Saturday, 2 April 2011

The Report by Jessica Francis Kane

In my lifetime there have been many human disasters here in the UK, often with the full horror of the events happening live on our TV screens and replayed for days in the newspapers. I remember well the horror of Hillsborough in 1989 and the Bradford City fire in 1985 - terrible events with images that were haunting.

It was not until I was sent a copy of The Report by Jessica Francis Kane via the Amazon Vine programme that I became aware of the terrible disaster that happened at Bethnal Green Tube Station in March 1943.  The station was being used as an air-raid shelter and that night 173 people were crushed to death as they were making their way down to the shelter.

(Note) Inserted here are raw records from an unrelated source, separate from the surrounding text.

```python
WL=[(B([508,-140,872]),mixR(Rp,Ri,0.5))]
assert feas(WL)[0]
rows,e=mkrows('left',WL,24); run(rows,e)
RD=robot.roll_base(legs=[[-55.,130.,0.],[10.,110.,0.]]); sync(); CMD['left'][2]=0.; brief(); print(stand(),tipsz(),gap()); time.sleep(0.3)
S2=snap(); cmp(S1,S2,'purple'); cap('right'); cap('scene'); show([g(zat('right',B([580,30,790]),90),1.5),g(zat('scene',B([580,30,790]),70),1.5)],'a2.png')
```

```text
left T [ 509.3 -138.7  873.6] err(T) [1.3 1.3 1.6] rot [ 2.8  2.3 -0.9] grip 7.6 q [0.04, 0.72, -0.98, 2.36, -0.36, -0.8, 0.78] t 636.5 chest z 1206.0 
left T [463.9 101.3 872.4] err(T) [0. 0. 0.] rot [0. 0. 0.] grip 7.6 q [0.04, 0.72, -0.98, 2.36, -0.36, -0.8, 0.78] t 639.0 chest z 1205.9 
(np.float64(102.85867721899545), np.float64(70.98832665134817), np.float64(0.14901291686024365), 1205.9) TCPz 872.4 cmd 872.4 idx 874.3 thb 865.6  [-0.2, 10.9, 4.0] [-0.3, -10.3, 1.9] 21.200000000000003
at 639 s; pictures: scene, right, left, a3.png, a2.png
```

Jessica Francis Kane's The Report is her fictional version of the events of that night, and of the following inquiry carried out by local magistrate Laurence Dunne.

The book begins in 1973, around the 30th anniversary of the disaster and Paul Barber is keen to make a commemorative TV documentary about the events of that night.  He approaches the now retired Dunne to seek an interview with him, to ask if he can shed any light on how he completed the inquiry report so quickly and why it was not published immediately.

The novel goes back and forth - the build up of the actual event itself, and the terrible impact that the disaster had on the local people - the loss and the guilt and the feelings of a need for some sort of redemption.

The novel tells the facts but it's not a re-telling of the incident in the traditional way, it's a story that relays the feelings of that night, the panic, the fear, the terror and the tears.  Characters are built up and become so realistic that I struggle now to imagine just who in the story was real and who has been created to enhance the story.   I cared for the characters, I could almost feel their pain and their confusion and their anger and despair - wondering why this had happened, and how they would cope.
A book that makes you think about the blame culture that has grown in this world, about how people see events and how they perceive their own part in it.

An excellent debut novel and I look forward to reading more from this author.